I Wonder If There’s Anything Going On Outside of Columbia University Student Protests?
A mass grave with more than 300 bodies has been uncovered at a hospital in the southern Gaza city of Khan Younis, Gaza Civil Defense workers said, following the withdrawal of Israeli forces from the area earlier this month.
Col. Yamen Abu Suleiman, Director of Civil Defense in Khan Younis told CNN that 35 bodies had been discovered at the Nasser Medical Complex on Tuesday, bringing the total to 310. Some 73 bodies had been discovered on Monday, Suleiman said.
Suleiman alleged that some of the bodies had been found with hands and feet tied, “and there were signs of field executions. We do not know if they were buried alive or executed. Most of the bodies are decomposed.”
CNN is unable to verify Suleiman’s claims and cannot confirm the causes of death among the bodies being unearthed.
Previously, a Khan Younis Civil Defense spokesman and head of the search mission, Raed Saqr, told CNN that they are searching for the bodies of another 400 missing people after the Israeli military left on April 7.
A CNN stringer who visited the scene Sunday said people had buried the bodies of family members who had been killed in the grounds of the hospital in January as a temporary measure.

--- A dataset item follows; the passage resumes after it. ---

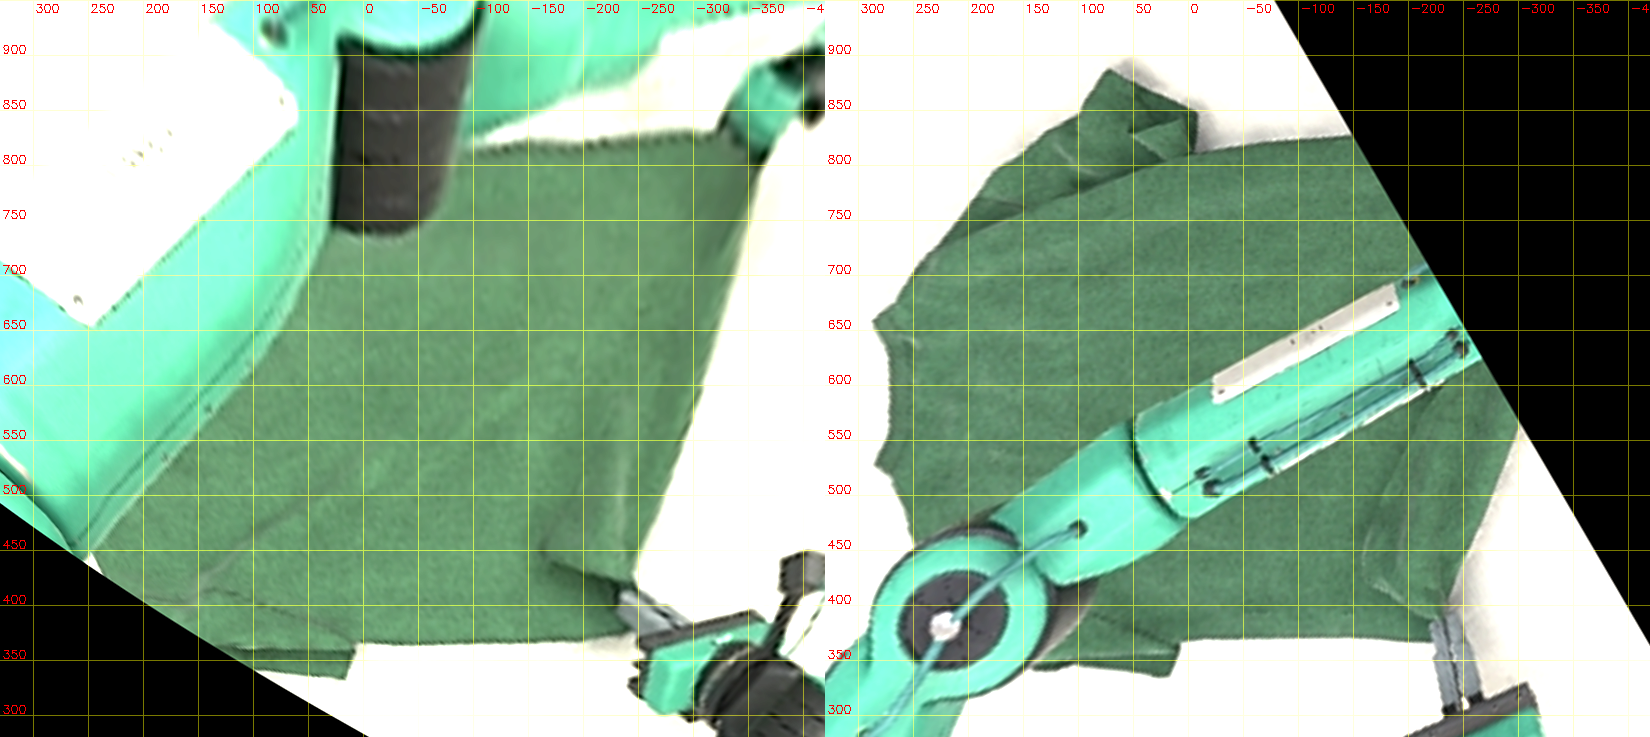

When they returned after the Israeli withdrawal they found the bodies had been exhumed – apparently because the IDF was using DNA testing to determine whether any of the hostages held in Gaza were among the dead.
The bodies were then placed in at least one collective grave, the stringer said.
The Israel Defense Forces (IDF) told CNN on Tuesday that any “claim that the IDF buried Palestinian bodies is baseless and unfounded.”
“During the IDF’s operation in the area of Nasser Hospital, in accordance to the effort to locate hostages and missing persons, corpses buried by Palestinians in the area of Nasser Hospital were examined. The examination was conducted in a careful manner and exclusively in places where intelligence indicated the possible presence of hostages.
Uh huh. Of course one can talk about both. But they don’t.